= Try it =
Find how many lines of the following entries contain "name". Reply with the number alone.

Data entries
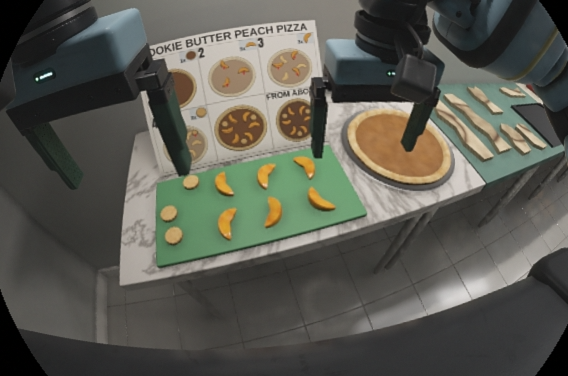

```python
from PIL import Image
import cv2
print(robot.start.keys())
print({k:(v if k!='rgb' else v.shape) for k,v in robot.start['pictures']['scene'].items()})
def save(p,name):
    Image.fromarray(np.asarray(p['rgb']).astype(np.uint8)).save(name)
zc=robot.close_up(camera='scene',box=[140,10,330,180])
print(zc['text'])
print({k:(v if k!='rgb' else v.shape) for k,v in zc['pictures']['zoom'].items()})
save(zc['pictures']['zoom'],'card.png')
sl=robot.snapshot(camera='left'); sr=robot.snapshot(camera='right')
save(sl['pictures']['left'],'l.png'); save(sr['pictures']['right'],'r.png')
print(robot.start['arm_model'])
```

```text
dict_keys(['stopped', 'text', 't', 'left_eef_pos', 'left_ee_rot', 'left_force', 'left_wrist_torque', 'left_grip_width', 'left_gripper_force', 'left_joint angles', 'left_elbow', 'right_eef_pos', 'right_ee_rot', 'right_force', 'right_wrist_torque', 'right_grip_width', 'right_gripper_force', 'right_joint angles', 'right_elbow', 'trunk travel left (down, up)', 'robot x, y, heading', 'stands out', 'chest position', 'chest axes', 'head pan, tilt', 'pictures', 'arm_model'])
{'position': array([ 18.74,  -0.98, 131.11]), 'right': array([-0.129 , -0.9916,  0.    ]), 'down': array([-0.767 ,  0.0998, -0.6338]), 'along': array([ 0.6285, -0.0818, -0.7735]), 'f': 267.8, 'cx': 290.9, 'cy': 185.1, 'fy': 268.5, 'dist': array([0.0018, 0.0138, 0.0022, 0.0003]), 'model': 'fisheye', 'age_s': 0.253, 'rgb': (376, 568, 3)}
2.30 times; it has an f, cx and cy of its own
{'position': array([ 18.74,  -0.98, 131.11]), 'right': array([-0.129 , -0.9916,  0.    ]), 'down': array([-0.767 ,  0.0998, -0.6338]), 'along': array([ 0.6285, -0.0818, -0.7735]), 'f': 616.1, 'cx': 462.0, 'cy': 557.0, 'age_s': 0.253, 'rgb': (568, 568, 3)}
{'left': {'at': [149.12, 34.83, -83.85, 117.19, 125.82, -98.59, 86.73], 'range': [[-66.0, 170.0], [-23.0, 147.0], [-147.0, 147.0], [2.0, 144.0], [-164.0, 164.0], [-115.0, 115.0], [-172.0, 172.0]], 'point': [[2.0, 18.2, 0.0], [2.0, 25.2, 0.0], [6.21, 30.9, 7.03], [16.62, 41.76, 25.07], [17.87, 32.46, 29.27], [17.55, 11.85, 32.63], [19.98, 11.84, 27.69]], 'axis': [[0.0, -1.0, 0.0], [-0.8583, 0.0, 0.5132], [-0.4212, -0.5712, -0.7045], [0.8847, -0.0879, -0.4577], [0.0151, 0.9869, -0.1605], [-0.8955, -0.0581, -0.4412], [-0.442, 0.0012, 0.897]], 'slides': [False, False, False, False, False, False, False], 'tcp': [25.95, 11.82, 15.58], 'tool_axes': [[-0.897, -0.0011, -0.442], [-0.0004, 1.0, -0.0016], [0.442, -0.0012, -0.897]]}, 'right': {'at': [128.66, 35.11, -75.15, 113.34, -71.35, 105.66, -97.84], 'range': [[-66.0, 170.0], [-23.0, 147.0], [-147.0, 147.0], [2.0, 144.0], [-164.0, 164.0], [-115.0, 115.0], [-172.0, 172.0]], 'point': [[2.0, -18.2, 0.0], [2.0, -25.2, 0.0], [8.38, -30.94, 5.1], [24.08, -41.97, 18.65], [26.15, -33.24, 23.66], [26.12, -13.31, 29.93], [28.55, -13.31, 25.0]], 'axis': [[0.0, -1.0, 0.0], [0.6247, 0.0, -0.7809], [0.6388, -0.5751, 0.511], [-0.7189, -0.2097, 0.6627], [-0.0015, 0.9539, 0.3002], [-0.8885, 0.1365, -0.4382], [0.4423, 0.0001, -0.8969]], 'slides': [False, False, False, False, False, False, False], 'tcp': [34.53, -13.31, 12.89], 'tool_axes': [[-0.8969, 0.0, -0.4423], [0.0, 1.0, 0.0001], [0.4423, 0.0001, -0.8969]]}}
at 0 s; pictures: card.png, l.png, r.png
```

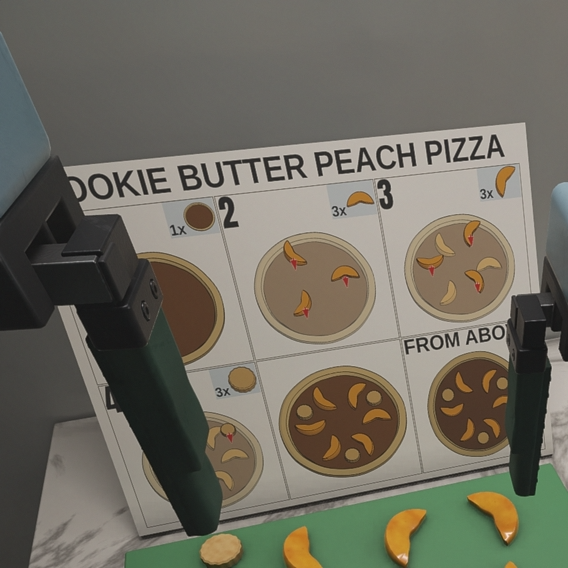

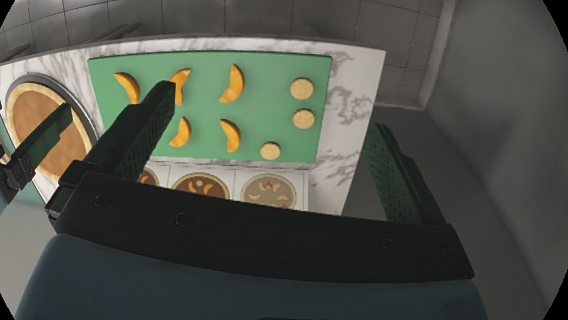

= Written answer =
2